今回から平安時代です。
期間は次の鎌倉時代まで約400年ありますが、第17回で扱うのは8世紀後半から9世紀初め頃までの話です。
都を奈良から京都へ
奈良時代の後半は、天皇が仏教を重んじすぎたことで、政治的に混乱しました。
道鏡を寵愛した称徳天皇には子供がいなかったため、天武天皇から続いた血筋が途切れます。
次の天皇になったのは、天智天皇(中大兄皇子/天武天皇の兄)の孫でした。
この方は光仁天皇といいます。
即位した時の年齢は62歳。
今のところ最高齢での即位です。
そして、その光仁天皇のあとを継いだのが、桓武天皇です。
桓武天皇は「奈良は仏教勢力が強すぎる」と思い、都を移しました。
長岡京への遷都です。
この地は桂川や宇治川などが合流して淀川になる場所だったので、陸路だけではなく、水路も使えるメリットがありました。

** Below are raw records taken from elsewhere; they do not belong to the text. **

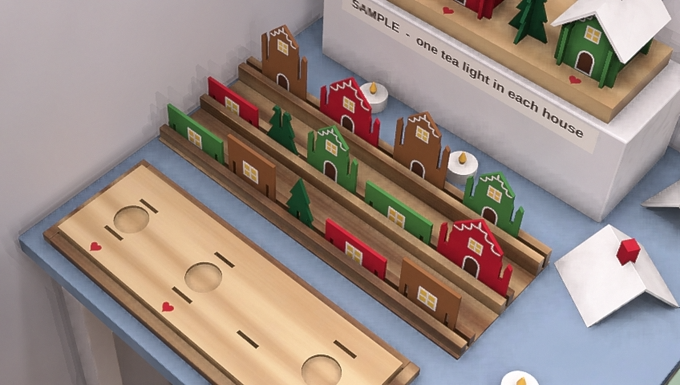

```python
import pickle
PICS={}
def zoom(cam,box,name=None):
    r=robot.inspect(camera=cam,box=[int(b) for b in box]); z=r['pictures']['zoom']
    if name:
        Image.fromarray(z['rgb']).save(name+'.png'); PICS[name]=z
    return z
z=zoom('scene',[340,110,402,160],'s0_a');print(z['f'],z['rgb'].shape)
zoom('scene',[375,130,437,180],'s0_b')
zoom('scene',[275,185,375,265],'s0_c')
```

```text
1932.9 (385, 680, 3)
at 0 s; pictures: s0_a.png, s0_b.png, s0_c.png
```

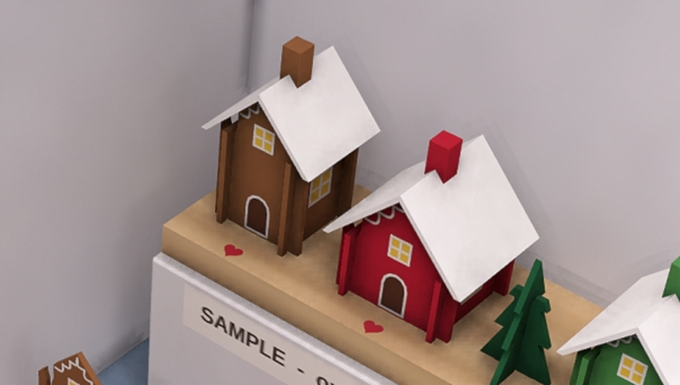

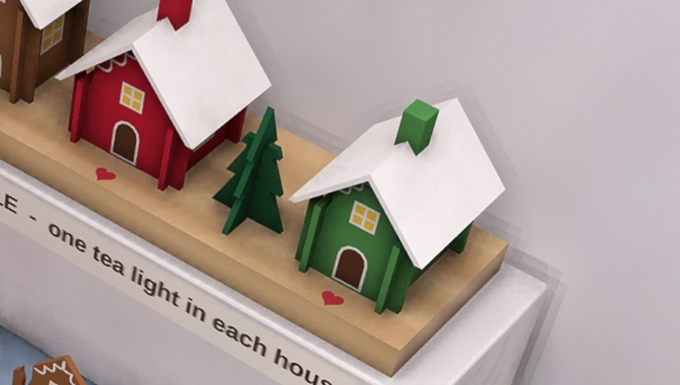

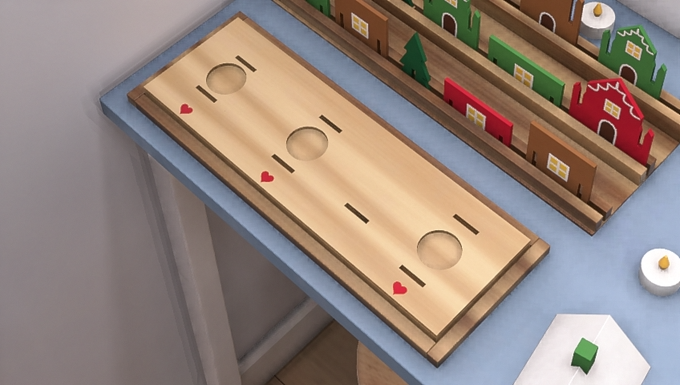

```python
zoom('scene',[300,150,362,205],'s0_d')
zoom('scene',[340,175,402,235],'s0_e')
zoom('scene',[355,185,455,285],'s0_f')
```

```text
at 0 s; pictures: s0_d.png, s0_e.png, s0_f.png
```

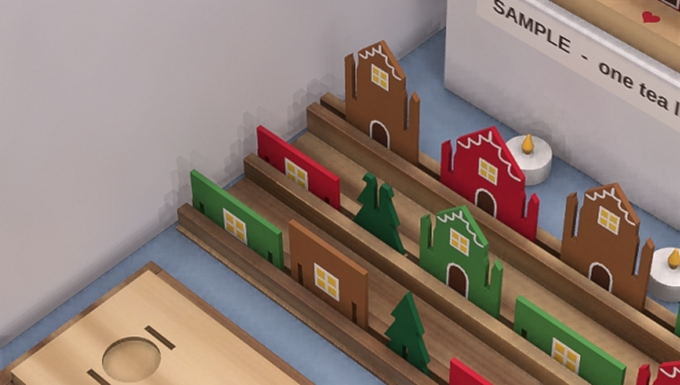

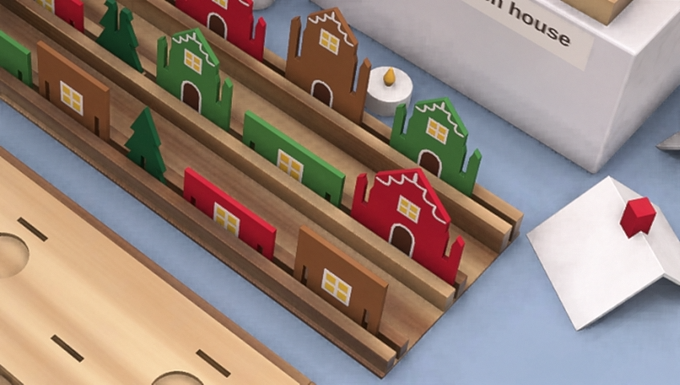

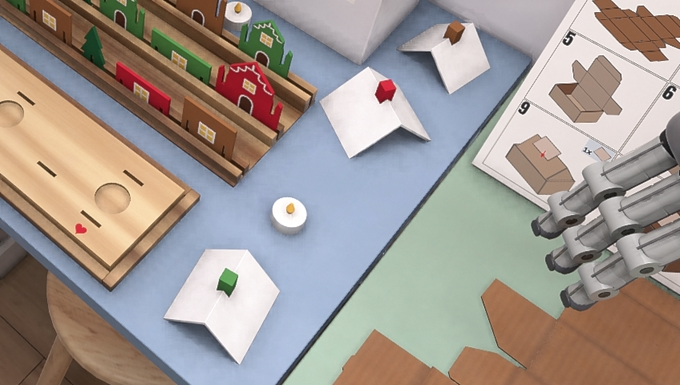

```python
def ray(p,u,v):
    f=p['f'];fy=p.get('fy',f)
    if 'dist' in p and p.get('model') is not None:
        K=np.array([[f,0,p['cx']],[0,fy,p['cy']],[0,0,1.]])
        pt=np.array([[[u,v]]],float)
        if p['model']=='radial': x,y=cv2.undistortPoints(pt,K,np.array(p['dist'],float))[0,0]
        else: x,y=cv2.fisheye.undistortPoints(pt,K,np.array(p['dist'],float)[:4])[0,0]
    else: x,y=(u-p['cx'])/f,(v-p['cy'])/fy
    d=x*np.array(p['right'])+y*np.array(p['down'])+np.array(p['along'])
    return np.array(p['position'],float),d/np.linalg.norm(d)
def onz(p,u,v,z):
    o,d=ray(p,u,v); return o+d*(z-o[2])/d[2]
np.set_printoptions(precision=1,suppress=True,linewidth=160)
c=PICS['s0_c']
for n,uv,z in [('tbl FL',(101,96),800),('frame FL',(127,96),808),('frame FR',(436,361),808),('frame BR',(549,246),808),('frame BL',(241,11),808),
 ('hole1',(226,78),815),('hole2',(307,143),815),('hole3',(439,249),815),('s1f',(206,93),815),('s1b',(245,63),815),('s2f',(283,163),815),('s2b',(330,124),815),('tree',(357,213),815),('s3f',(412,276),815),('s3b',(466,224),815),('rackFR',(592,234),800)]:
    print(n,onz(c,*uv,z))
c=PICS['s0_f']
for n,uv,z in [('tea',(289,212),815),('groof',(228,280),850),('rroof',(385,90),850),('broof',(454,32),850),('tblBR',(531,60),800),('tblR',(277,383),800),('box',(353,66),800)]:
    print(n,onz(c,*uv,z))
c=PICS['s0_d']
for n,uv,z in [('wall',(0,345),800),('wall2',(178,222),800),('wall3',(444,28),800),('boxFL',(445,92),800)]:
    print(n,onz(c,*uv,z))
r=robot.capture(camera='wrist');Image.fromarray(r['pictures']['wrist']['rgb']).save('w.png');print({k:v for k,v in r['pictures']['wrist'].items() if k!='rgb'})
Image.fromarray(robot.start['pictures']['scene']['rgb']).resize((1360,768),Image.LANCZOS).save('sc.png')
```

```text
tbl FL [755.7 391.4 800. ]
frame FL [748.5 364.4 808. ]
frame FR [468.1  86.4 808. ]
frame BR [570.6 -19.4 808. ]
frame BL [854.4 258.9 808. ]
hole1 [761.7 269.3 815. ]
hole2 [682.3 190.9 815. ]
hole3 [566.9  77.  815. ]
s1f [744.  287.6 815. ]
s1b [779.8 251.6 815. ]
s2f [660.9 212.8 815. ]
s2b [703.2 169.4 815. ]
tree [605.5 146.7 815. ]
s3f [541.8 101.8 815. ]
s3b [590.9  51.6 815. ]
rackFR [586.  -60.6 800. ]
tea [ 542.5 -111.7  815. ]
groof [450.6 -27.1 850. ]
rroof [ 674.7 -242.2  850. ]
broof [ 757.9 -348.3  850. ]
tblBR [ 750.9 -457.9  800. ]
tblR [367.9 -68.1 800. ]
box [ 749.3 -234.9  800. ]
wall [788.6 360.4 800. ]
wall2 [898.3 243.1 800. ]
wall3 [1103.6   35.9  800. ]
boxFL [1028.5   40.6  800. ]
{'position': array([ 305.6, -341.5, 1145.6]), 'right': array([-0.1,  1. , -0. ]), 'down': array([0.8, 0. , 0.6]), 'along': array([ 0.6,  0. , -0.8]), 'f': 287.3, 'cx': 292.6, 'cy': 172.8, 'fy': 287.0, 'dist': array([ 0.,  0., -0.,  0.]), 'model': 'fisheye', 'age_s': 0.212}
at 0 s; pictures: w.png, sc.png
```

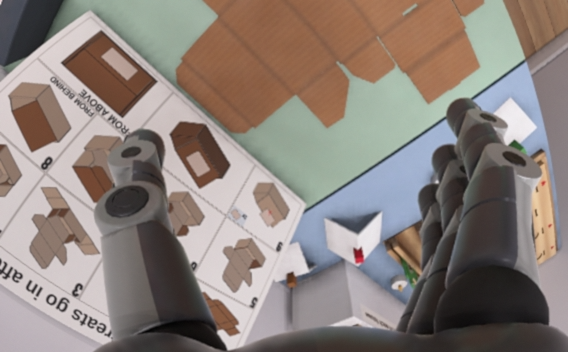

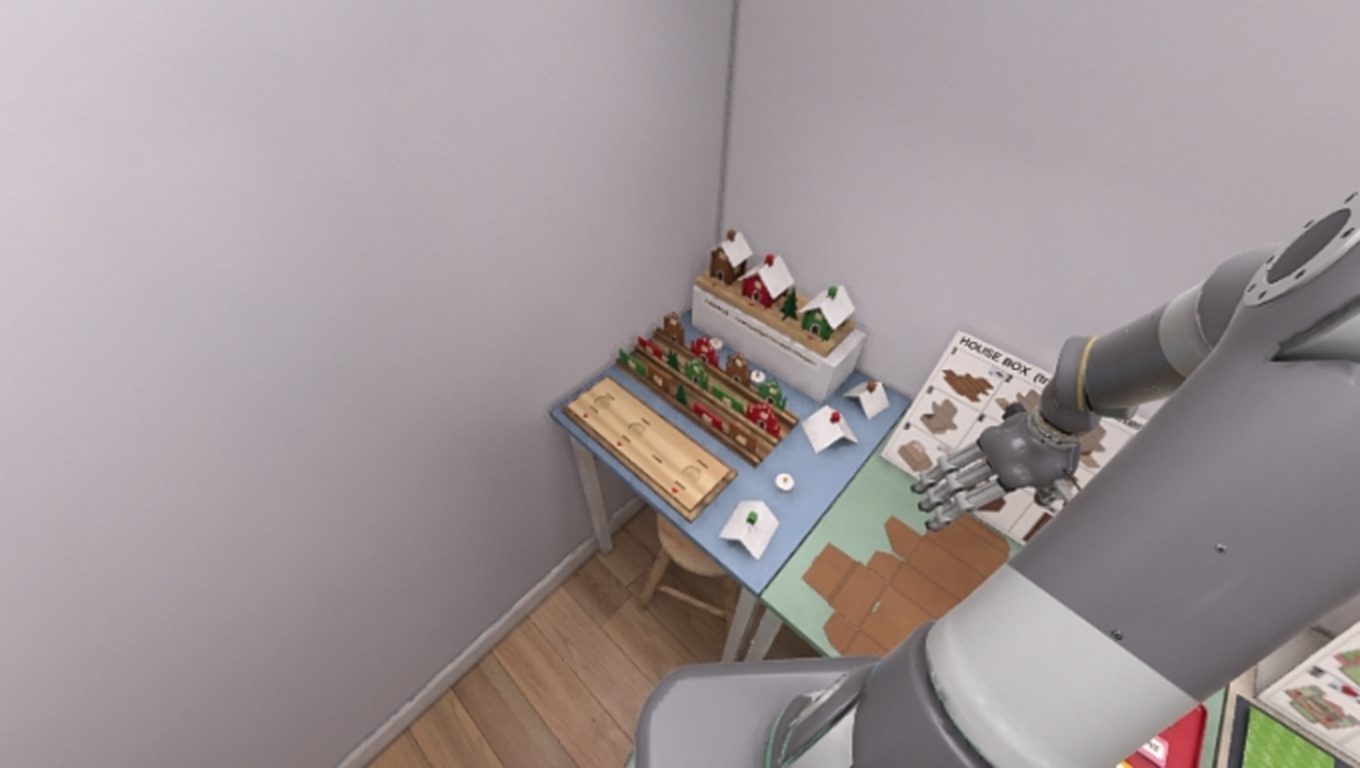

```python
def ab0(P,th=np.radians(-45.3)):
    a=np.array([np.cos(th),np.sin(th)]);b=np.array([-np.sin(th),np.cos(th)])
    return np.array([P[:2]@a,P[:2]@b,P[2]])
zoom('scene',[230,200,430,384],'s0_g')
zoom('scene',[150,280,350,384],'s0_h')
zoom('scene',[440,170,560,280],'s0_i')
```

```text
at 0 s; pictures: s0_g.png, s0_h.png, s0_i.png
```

しかしその後、遷都の責任者であった藤原種継が暗殺される事件があったり、川が氾濫する災害があったりしたため、別の場所に都を移すことにしました。
平安京への遷都です。
行われたのは794年、「鳴くよウグイス平安京」ですね。
「平安京への遷都」って、「遷都した結果、平安京になった」と考えると少しおかしい感じがしますが、このままいかせてください。
蝦夷を平定せよ!
桓武天皇が行ったこととして、平安遷都以外にも、蝦夷討伐という案件があります。
当時、東北地方には朝廷の支配を嫌がっている地元民たちがいました。
この人たちを蝦夷といいます。
蝦夷の夷という字は「未開の民」「野蛮人」を意味します。
奈良時代から、東北地方に拠点を築いて、なんとか従わせようと頑張っていたのですが、従ったと思ったら、反乱をおこしたりして、ほとほと手を焼いていました。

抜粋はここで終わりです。